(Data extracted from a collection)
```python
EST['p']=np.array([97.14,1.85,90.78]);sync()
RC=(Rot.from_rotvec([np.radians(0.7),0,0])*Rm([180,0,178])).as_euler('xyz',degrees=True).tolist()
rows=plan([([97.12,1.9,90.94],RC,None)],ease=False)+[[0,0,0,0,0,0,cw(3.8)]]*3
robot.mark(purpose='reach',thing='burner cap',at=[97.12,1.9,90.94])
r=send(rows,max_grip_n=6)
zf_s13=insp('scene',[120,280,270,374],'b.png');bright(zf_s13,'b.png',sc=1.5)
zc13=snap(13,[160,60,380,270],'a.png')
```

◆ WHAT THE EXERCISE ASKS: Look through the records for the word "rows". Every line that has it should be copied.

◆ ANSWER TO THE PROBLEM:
rows=plan([([97.12,1.9,90.94],RC,None)],ease=False)+[[0,0,0,0,0,0,cw(3.8)]]*3
r=send(rows,max_grip_n=6)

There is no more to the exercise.